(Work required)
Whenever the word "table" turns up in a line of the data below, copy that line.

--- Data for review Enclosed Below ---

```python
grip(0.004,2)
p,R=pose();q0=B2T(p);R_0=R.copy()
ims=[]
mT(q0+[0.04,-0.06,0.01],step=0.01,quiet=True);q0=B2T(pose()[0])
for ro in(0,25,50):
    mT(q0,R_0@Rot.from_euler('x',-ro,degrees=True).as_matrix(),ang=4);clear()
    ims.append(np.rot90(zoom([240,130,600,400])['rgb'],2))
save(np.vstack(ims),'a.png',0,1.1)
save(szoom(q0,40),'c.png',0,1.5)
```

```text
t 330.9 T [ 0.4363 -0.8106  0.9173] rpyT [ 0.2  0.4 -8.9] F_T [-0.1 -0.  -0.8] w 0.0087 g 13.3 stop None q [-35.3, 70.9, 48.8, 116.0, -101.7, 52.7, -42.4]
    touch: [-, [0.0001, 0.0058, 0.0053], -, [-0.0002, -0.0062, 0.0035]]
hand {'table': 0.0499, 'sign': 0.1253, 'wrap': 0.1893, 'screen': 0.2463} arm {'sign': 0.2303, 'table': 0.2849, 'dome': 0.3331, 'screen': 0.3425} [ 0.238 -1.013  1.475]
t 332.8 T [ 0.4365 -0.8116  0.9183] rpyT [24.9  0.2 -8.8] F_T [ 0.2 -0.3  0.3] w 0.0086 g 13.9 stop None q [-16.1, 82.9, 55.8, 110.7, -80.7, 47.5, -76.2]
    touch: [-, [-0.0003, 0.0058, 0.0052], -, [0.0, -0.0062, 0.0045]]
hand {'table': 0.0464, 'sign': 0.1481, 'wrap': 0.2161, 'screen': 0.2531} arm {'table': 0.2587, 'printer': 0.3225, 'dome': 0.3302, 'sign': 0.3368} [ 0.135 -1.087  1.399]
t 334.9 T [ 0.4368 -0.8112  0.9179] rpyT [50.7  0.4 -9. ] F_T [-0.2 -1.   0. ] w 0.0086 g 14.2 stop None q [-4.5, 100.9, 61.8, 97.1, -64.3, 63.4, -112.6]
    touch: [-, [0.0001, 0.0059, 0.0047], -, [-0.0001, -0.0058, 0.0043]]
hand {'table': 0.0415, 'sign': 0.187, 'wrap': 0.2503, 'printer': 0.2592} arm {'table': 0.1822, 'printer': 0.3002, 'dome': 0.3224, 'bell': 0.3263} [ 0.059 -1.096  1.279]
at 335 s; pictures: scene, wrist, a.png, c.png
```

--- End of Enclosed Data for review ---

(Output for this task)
hand {'table': 0.0499, 'sign': 0.1253, 'wrap': 0.1893, 'screen': 0.2463} arm {'sign': 0.2303, 'table': 0.2849, 'dome': 0.3331, 'screen': 0.3425} [ 0.238 -1.013  1.475]
hand {'table': 0.0464, 'sign': 0.1481, 'wrap': 0.2161, 'screen': 0.2531} arm {'table': 0.2587, 'printer': 0.3225, 'dome': 0.3302, 'sign': 0.3368} [ 0.135 -1.087  1.399]
hand {'table': 0.0415, 'sign': 0.187, 'wrap': 0.2503, 'printer': 0.2592} arm {'table': 0.1822, 'printer': 0.3002, 'dome': 0.3224, 'bell': 0.3263} [ 0.059 -1.096  1.279]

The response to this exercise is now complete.